Now that we live across the road from A’s school my TV anguish is increasing. I dread the day her teacher cycles past and glancing through our front window, which I have come to realise is unusually large sees A slumped infront of some dodgy cartoon. This is a Steiner school as well. TV is practically outlawed! Possibly the worst example would be the animated series about a Chinese girl who looks like manga gone too far, her eyes take up more than half her face. I’ve been putting the telly on every day after school because that’s when the baby has his nap, so A is practically imprisoned, safely held captive while I’m busy upstairs. If any of the other parents or teachers do pass by regularly at that time then they’re bound to think of me as the TV mum.
Anyway today I reached a new level of telly anxiety. I was exposed, found guilty of day-time telly watching. I am embarrassed and now I’ll have no legs to stand on in the busy busy parent stakes. I was eating lunch, which was an exciting cheese and marmite sandwich and now I was having pudding, a cup of tea and wait for it…..a nutella sandwich! A childish diet is sometimes needed to refuel the motivation for more rounds of “she’ll be coming round the mountain.”

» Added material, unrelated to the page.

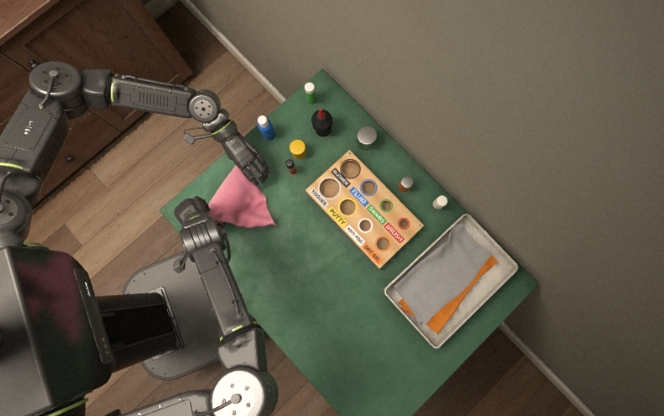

I was enormously frustrated that my laptop was not allowing me to listen to radio four. The droning on of those proper British radio voices is reassuringly nostalgic. I am turning rapidly into my dad. I draw the line though at ‘The Archers’. This for anyone who doesn’t know is a stalwart of the BBC. A long running radio soap about farmers. There are west-country accents, probably just so the actors can enjoy the ludicrous and authentic pronunciation of the word ‘tractor’ and there are mooing sound effects in the background. In any case if I hear the well known theme-tune starting I quickly turn off the radio to try and delay the fast approaching onset of middle-agedness. As far as I’m concerned you shouldn’t really be allowed to listen to The Archers until you’ve got time for hobbies and crossword puzzles and you’ve got a shed.
Being away from the UK I can only listen to BBC radio online and for some reason my laptop has a time and calendar that is wrong and won’t match up to the BBC iplayer so it doesn’t work. I tried my phone, but the phone in this out of bounds region. So I turned the telly on for a fix of BBC. As I was standing there in front of the vast front window with the remote in my hand I worried that a neighbour might walk past and it did occur to me to draw the curtains for this illicit act of TV watching but then I thought I was just being weird and paranoid. On BBC 1 it was something to do with some people selling some apparent antique thingy in a box for 35 quid so I continued flicking until I got to a BBC Entertainment, which was a sort of drama/sitcom about 30 somethings getting divorced I think. It was a programme I had never seen before but it had some lovely familiar British TV faces in it, so I sat down on the sofa and balanced my nutella sandwich on my lap. Just as I did this I looked out the window and saw the local council politician walking past my house! He is the father of one of the girls in A’s class and he lives further up the road from us. Now this was too pitiless. I should always listen to that paranoid self, I should have bloody closed the curtains. Now I’m already aware that when this man’s daughter came to play after school that I allowed her and A to watch an episode of Dora the Explorer.
Shall I quickly run outside right now? I think
Shall I tell him the whole story about the radio not working and that I never normally would watch TV in the middle of the day, honest?
Shit, in half an hour from now I will be picking A up from school and I’m sure he’ll be there to pick up his daughter too. Strangely enough a local council politician seems to have a lot of time on his hands for bringing and picking up his kids from school and meandering up and down his street checking up what other people are up to.
Right then, I decide,
When I see him I will have to pull myself together. I will calmy make intelligent polite chit chat. I will pretend that I’m not just a daytime telly addict, but a normal capable fellow parent. I will enthusiastically greet A with a healthy interest in her day at school.
Seriously, what am I going to do? I’m looking down at a half eaten chocolate spread sandwich watching my integrity take a backslide.